Questionnaires (see supplementary file) were self-administered at baseline, 6 months and 12 months to measure changes in Ministry of Health Eating and Activity Guidelines  eating goals, such as eating two servings of fruit a day, activity levels, perceived acceptability of WEHI. Other questions at baseline asked about previous use of dieting/weight-loss programmes, demographic characteristics and food security. In addition to food security, being a holder of a community services card was used as a proxy indicator of socioeconomic status. Community services cards enable people on low incomes to receive discounts, for instance on their healthcare and cost of medications. The questions were drawn or adapted from other surveys, such as the Adult Nutrition Survey, Ministry of Health adult health survey, food security index and relevant literature. The questionnaire was pilot tested with six Māori and Pacific people with BMI > 30 from among the researchers’ networks.

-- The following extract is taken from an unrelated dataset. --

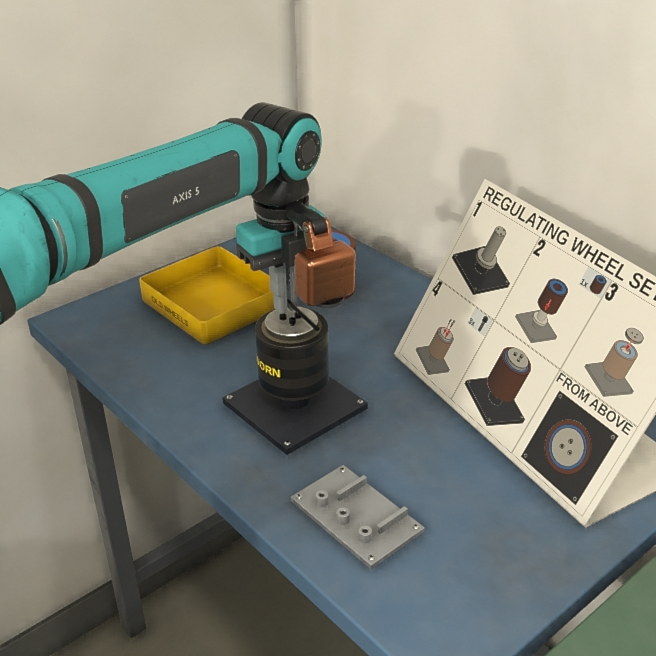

The primary outcome was mean weight loss at six-month follow-up. Secondary outcomes included the proportion of participants losing at least 5 and 10% of baseline weight, change in waist circumference and BMI at six-month follow-up. We also looked at weight-loss outcomes in the intervention group at 12-month follow-up.
A simple descriptive analysis, calculating counts and percentages, was performed on ordinal data variables. Baseline weight, waist circumference and BMI were not normally distributed and so non-parametric tests were used to examine differences between groups. Where indicated, additional analyses were calculated for subcategories. For continuous variables, mean, standard deviation and maximum and minimum values were calculated. Differences between groups were compared using an univariate general linear model, adjusting for baseline body weight. To assess differences in the proportion of baseline body weight lost, a chi-square test was used. An intention-to-treat (ITT) analysis was used. We used a baseline-observation-carried-forward-analysis for those who were lost to follow-up. We also undertook a complete-case analysis. To calculate change in eating behaviour a non-parametric Related-Samples Wilcoxon Signed Rank Test was performed to detect if there was a significant difference (p < 0.05) between eating behaviour at baseline versus six months. All analyses were undertaken using IBM SPSS.
This study was approved by the NZ Ministry of Health’s Northern B Health and Disability Ethics Committee (16/NTB/101).